Factoring Joint Distributions:
Chain Rule:
\[ Pr(X_1, X_2, ..., X_n) = \prod_{i=1}^{n} Pr(X_i | X_1, ..., X_{i-1}) \]
This expresses joint distributions as products of conditional probabilities. Independence assumptions can simplify these products.
Directed PGMs (Bayesian Networks):
Represented with nodes (random variables) and acyclic edges (conditional dependencies).
Joint distribution factorization:
\[ Pr(X_1, X_2, ..., X_n) = \prod_{i} Pr(X_i | parents(X_i)) \]

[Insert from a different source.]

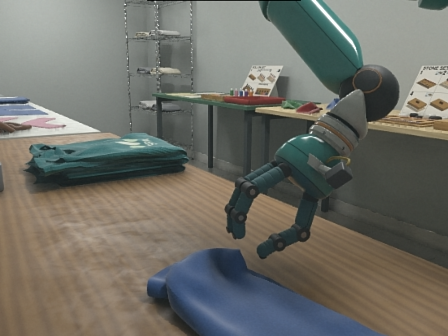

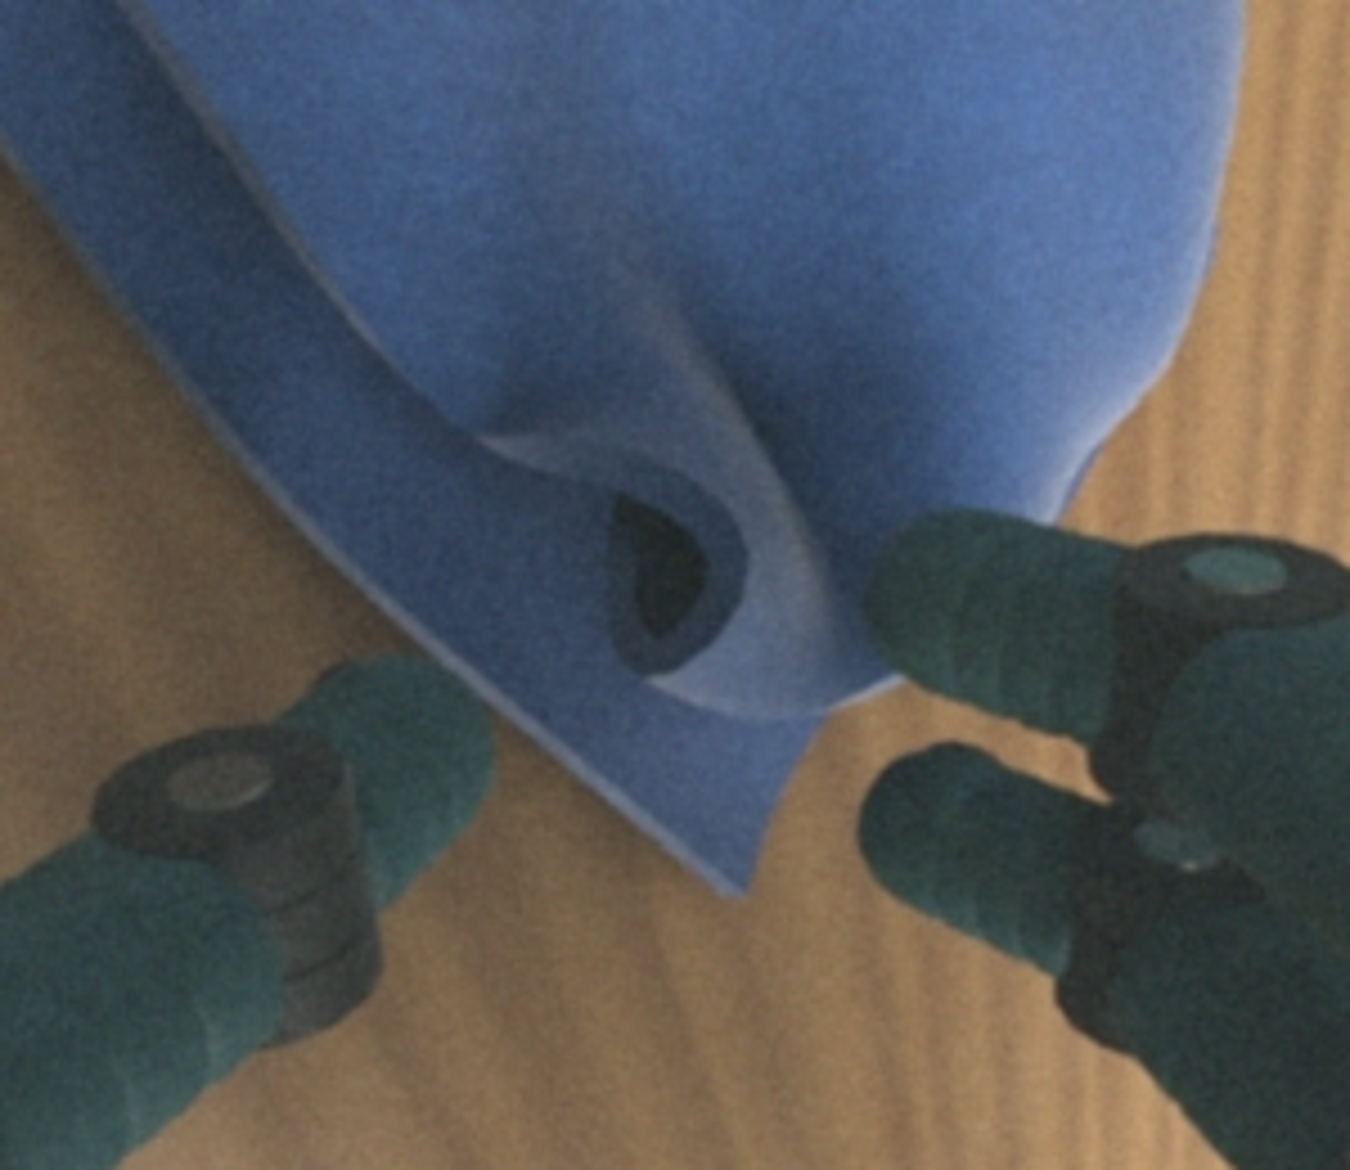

This shows how the joint probability is a product of the probabilities of each variable given its parents in the graph.
Naïve Bayes Classifier:
Assumes features \(X_1, ..., X_d\) are conditionally independent given class label \(Y\).
Joint probability:
\[ Pr(Y, X_1, ..., X_d) = Pr(Y) \times \prod_{i=1}^{d} Pr(X_i|Y) \]
For prediction, it selects the \(Y\) that maximizes \(Pr(Y|X_1, ..., X_d)\).
Benefits of PGMs:
They allow for structured, efficient, and intuitive probabilistic modeling. The factorization and independence assumptions reduce the computational burden and the risk of overfitting.